Rebus secundó sus risas y encendió el cigarrillo. Al otro extremo de la calle se veían las luces de la residencia del primer ministro. Era un enclave laborista desde el traspaso de competencias, y amenazado ahora por el nacionalismo. De hecho, Rebus no recordaba una sola ocasión en que Escocia no hubiese conseguido una mayoría laborista. Él sólo había votado tres veces en su vida, y siempre a un partido distinto, pero en la época del referéndum perdió el interés. Desde entonces había conocido a muchos políticos -Megan MacFarlane y Jim Bakewell eran los últimos- y estaba convencido de que los clientes habituales del bar Oxford serían mejores legisladores.
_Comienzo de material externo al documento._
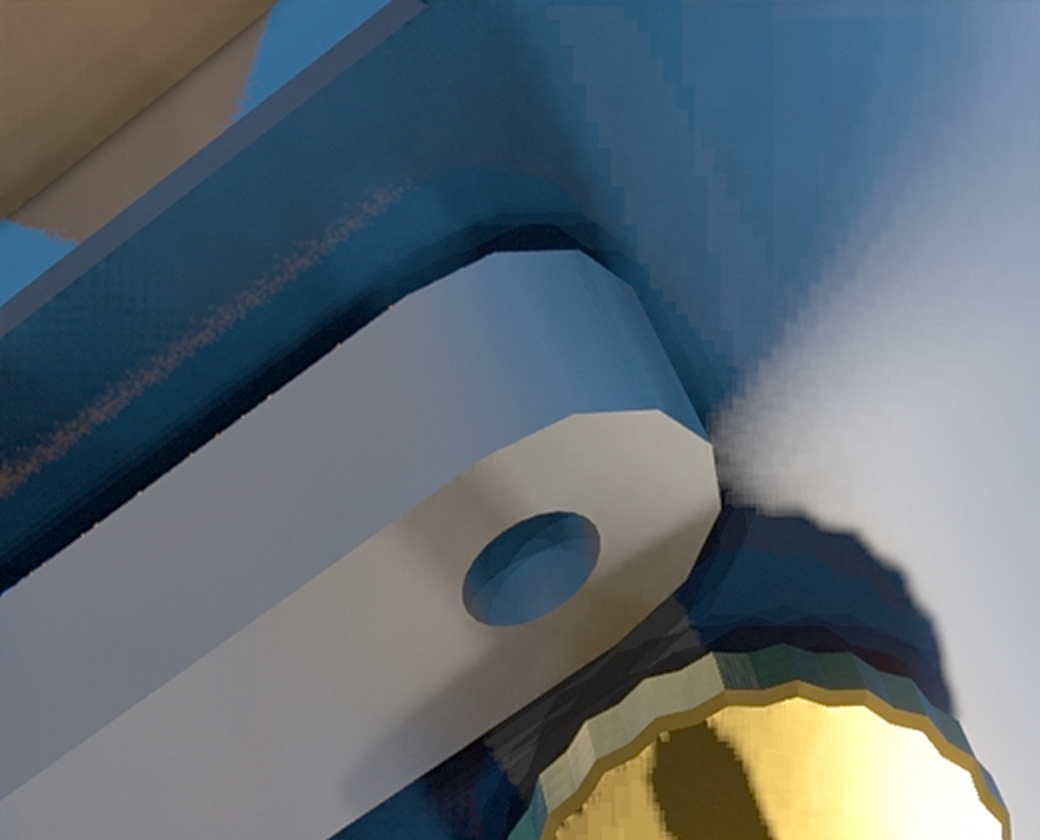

Las personas como Bakewell y MacFarlane eran una constante, y, aunque Stuart Janney fuese a la cárcel, dudaba de que eso tuviera repercusiones sobre el banco First Albannach. Seguirían trabajando con gente como Sergei Andropov y Morris Gerald Cafferty, seguirían acumulando el dinero legal con el dinero negro. A la mayoría de la gente le tenía sin cuidado cómo se creaban y se mantenían los empleos y la prosperidad. Edimburgo había crecido a partir de la industria invisible de la banca y los seguros. ¿A quién le importaban los sobornos que engrasaban la rueda? ¿Qué más daba si un grupo de hombres se reunía para ver vídeos grabados a escondidas? Andropov había dicho algo a propósito de que los poetas se consideraban legisladores anónimos, pero ¿merecían realmente ese título los hombres que lucían traje de raya diplomática?